Слезы, пролитые их мамами, заполнят железнодорожную цистерну. Сбрасываемые в Бостонскую гавань непереработанные отходы могут еженедельно заполнять по стадиону.
– Дэн Смирнофф сказал, вы теперь работаете вместе.
Сколько‑то пива попало мне в носоглотку. Надо отдать должное Ребекке: она умеет строить разговор.

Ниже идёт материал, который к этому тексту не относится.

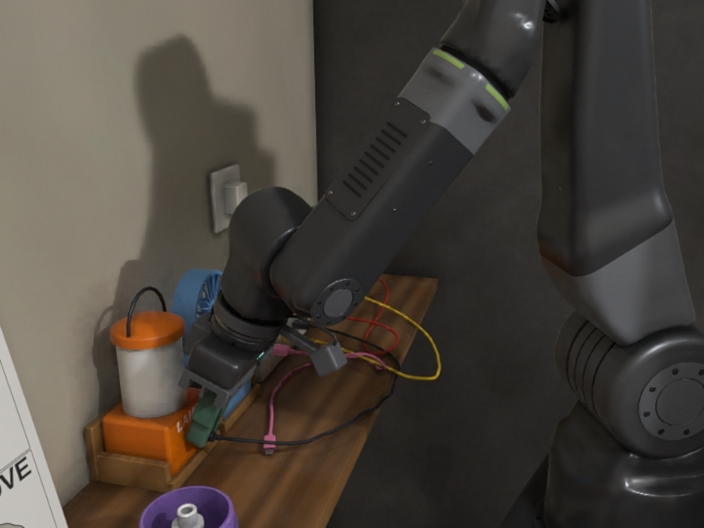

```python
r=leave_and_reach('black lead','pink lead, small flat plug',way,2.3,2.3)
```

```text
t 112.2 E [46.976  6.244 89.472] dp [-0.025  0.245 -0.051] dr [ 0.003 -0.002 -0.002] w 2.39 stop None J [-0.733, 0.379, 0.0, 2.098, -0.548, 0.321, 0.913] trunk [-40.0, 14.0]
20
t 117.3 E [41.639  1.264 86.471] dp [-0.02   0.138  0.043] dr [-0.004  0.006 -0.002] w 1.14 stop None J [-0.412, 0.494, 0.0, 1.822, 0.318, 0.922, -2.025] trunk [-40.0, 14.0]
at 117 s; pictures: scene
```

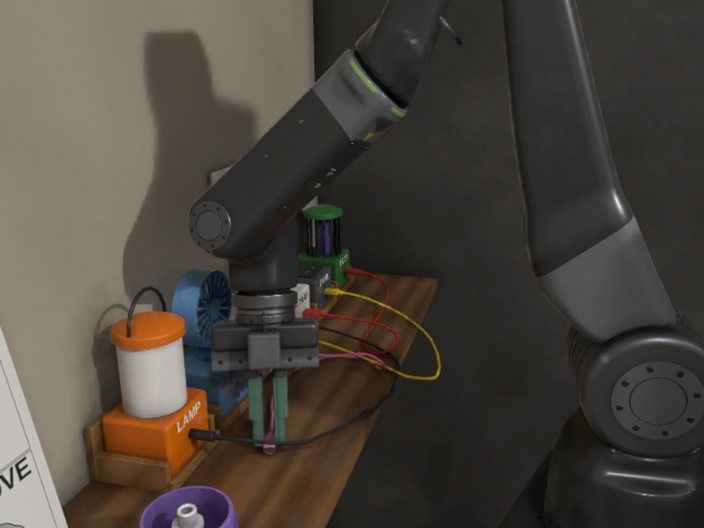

Смирнофф и был истинной его причиной, а ерунде про Плеши и цистерну лишь полагалось развязать мне язык. Когда я увлекусь тирадой про ТКЭП, самое время будет дать мне под дых. Сколько раз я потчевал Ребекку «моей фирменной»? Два или три как минимум. Я люблю хорошие байки. Люблю повторять их по многу раз. Но Ребекка давно просекла: раскрути С.Т. на разговор про пипетки и цистерны, и он как с цепи сорвется. Как только я разойдусь про токсины, мне, «тепленькому», можно подбросить заковыристый вопрос, проследить реакцию по моей волосатой и исключительно выразительной физии и мельком увидеть правду. Или понять, обоснованы ли худшие ее подозрения.
– Смирнофф – один из тех, с кем мне приходится контактировать. Как охраннику в тюрьме – с педофилами‑насильниками.
– Ты к этой категории его относишь?
– Нет, он недостаточно хитер. Просто вечно на взводе и очень занят самим собой.
– Никого не напоминает?
– Ага, но у меня есть на то причины. А у него нет.
– Пэтти Боуэн из «НЭИ» сказала…
– Дай угадаю. Смирнофф пришел к ней и заявил: «Я собираю команду, группу мгновенного реагирования, которая будет покруче “ЭООС”, и Сэнгеймон Тейлор согласился со мной работать».
– Так Пэтти и сказала.
– Ну да, Смирнофф на днях мне звонил. Сама понимаешь, я повесил трубку, мне совсем не нужно, чтобы ФБР застукало меня на разговоре с этим гадом, поэтому он изловил меня в рыболовецком кооперативе, где я чистил рыбу. И сказал: «Мы с Пэтти Боуэн создаем группу быстрого реагирования, ну сам понимаешь…», и давай мне подмигивать. А я помахал на него ножом и сказал: «Слушай, гнойный ком, ты сам – как токсин, и если еще когда‑нибудь позвонишь мне или даже в “ЭООС”, хотя бы на десять футов ко мне подойдешь, я вот этим тебя, как тунца, разделаю». С тех пор от него ни слуху ни духу.
– Такая у тебя позиция? Что он террорист?
– Ну да.
Ребекка начала уже это записывать, поэтому я громко и внятно добавил:
– А мы нет.
– Значит, по твоему мнению, он – то же, что и Хэнк Бун.
– С моральной точки зрения, да, – заизвивался я, уходя от ответа. Но второго Буна нет и не будет.
У Буна был пунктик на китобойных судах. Он любил их топить. Он стоял у истоков «ЭООС», был героем вторжения в Советский Союз, но семь лет назад его вышвырнули. У побережья Южной Африки он под завязку загрузил свой «Зодиак» взрывчаткой «С‑4», нацелил его на пиратское китобойное судно и в последнюю минуту прыгнул за борт. Судно пошло на дно, он тоже залег в какой‑то слезливой европейской социалистической республике. Но время от времени он исчезает из виду, и по сей день китобойные судна черпают ил на дне всех семи морей.
– Бун боец, а Смирнофф просто жалок.
– Ты восхищаешься Буном.
– Ты же знаешь, что я не могу этого сказать. Я искренне против насилия. Ей‑богу.
– Потому‑то ты и угрожал Смирноффу ножом.
– У меня были смягчающие обстоятельства. Я преднамеренного насилия не признаю. В Буне даже нужды нет. Корпорации сами заложили под себя бомбу. Нам достаточно лишь поджечь фитиль.
Ребекка откинулась на спинку стула, ее зеленые глаза сузились в щелочки, и я понял, что меня ждет очередное «журналистское озарение».
– Я думала, ты ничего не боишься, но Смирнофф тебя пугает, верно?